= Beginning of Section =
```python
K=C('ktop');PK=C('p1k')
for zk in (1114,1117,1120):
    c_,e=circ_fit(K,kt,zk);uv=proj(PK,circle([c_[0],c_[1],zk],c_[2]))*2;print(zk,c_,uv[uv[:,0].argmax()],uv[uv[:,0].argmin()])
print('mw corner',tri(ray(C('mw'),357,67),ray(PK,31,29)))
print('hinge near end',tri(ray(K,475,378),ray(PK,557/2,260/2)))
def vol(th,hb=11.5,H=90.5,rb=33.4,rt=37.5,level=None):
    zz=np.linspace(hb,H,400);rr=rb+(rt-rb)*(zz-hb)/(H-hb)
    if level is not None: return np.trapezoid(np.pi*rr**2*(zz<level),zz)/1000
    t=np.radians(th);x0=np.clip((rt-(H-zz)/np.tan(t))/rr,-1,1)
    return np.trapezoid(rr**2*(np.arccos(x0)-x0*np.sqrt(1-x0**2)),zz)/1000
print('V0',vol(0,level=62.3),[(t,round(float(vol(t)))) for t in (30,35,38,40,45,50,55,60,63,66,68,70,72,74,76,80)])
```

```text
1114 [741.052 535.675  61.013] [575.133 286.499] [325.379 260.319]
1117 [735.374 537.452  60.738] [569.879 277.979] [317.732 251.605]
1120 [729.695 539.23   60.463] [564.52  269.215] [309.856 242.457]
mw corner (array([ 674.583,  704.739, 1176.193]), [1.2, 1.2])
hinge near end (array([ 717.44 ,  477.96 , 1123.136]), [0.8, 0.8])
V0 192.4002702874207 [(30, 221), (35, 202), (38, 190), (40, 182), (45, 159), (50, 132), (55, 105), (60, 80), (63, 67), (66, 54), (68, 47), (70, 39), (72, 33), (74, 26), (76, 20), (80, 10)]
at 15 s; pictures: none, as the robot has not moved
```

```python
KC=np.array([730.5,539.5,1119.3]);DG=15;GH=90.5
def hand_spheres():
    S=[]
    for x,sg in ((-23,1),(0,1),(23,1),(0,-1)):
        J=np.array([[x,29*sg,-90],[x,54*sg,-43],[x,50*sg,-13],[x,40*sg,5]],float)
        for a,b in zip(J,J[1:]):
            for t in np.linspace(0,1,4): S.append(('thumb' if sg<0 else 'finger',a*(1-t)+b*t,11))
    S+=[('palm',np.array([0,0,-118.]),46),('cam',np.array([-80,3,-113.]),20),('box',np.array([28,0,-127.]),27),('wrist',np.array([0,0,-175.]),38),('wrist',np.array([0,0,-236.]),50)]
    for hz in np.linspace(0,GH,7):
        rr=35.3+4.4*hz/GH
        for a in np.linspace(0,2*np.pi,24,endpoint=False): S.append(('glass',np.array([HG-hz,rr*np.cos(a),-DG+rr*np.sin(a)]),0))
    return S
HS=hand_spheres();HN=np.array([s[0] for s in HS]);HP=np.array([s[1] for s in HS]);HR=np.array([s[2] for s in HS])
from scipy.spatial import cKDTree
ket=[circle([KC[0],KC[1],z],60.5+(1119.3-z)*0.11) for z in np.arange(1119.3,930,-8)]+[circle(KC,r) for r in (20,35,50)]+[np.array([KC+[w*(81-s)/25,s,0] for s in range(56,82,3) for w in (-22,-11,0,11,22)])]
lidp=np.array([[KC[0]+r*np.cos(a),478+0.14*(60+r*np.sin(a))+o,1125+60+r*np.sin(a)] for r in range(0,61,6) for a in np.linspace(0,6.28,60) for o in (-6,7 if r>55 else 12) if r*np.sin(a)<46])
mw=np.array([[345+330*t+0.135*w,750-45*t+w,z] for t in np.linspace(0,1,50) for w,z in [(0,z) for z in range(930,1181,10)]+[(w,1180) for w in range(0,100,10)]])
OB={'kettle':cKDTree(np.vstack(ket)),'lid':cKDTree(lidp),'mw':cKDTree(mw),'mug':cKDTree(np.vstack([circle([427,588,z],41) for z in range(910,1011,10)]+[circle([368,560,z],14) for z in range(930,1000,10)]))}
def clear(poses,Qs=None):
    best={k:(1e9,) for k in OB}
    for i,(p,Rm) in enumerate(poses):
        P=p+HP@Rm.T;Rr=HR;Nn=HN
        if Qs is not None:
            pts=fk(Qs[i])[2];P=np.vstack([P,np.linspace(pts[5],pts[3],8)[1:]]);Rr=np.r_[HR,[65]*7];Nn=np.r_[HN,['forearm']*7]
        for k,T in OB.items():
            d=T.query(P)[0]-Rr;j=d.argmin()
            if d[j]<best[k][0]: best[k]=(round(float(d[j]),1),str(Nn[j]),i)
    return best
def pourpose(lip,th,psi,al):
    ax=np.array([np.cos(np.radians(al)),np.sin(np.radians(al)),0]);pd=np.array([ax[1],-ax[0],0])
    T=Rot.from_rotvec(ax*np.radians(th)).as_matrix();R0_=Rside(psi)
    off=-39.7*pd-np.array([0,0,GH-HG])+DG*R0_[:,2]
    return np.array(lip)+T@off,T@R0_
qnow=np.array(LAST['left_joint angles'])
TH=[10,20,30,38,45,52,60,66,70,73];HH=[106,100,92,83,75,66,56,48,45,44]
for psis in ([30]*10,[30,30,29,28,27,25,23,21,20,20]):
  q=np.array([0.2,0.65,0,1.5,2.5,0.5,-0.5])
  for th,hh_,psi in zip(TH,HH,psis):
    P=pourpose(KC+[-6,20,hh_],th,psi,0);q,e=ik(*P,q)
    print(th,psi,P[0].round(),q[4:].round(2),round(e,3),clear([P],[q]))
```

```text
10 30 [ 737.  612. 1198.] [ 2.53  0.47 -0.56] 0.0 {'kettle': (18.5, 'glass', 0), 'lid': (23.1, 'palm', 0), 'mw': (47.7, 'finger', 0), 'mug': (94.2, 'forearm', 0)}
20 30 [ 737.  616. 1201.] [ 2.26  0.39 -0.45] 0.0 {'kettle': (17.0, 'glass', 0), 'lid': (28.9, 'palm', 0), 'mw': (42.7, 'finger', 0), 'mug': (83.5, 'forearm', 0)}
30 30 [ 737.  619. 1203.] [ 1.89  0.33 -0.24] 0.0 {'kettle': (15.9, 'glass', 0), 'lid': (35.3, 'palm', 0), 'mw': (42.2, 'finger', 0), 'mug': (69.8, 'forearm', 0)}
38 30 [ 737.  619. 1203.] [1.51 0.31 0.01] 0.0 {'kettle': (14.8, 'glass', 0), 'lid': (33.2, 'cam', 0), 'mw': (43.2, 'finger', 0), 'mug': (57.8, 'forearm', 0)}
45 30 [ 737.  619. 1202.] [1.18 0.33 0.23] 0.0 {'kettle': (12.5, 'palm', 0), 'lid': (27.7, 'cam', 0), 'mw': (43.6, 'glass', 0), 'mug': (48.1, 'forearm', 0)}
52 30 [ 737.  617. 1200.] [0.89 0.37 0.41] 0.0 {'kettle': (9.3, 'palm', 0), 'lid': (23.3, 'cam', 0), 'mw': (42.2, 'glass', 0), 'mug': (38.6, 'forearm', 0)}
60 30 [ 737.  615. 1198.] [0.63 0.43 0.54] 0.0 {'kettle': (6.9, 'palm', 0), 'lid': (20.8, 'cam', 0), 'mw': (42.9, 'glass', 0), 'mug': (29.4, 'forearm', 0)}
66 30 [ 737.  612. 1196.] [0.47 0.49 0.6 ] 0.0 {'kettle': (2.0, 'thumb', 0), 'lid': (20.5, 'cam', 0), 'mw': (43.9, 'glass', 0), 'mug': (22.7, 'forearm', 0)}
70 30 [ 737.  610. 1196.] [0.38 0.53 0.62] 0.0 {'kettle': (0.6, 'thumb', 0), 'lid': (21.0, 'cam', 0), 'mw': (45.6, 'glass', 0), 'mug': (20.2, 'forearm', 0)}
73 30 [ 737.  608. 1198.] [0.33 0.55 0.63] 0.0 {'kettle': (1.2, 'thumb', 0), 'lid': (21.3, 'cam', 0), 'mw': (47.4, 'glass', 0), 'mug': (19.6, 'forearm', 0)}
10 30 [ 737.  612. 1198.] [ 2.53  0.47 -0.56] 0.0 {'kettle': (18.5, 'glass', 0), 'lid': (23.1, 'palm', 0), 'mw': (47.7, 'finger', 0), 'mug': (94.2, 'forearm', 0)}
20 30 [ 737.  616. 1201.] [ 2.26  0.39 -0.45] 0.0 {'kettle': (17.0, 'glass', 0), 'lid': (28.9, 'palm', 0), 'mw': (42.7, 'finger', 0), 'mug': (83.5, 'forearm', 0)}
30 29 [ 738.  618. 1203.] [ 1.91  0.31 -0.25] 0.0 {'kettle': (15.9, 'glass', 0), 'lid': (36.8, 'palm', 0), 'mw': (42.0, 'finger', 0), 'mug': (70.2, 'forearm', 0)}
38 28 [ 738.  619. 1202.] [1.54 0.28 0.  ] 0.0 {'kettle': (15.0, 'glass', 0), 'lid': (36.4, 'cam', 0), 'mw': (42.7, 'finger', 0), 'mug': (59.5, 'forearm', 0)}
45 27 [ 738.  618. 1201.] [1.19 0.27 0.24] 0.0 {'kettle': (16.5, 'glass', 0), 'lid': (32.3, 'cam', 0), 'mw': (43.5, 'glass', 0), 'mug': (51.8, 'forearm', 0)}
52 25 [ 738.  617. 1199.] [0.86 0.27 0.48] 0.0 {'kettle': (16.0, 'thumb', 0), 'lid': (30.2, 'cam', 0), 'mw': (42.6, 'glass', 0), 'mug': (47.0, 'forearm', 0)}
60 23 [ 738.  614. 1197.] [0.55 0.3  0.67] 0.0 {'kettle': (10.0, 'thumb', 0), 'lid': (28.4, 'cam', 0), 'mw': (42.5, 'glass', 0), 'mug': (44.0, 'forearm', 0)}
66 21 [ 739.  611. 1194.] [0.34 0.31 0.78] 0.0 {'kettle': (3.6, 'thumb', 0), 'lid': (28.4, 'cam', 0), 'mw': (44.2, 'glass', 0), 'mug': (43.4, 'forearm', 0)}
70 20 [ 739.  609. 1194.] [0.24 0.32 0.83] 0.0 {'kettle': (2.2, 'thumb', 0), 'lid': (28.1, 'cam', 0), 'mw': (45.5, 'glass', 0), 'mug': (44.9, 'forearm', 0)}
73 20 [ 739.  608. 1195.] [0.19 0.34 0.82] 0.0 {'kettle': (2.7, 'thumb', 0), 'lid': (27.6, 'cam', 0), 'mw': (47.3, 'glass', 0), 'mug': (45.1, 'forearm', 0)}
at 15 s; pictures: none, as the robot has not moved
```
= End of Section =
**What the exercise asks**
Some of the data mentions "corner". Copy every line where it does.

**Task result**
print('mw corner',tri(ray(C('mw'),357,67),ray(PK,31,29)))
mw corner (array([ 674.583,  704.739, 1176.193]), [1.2, 1.2])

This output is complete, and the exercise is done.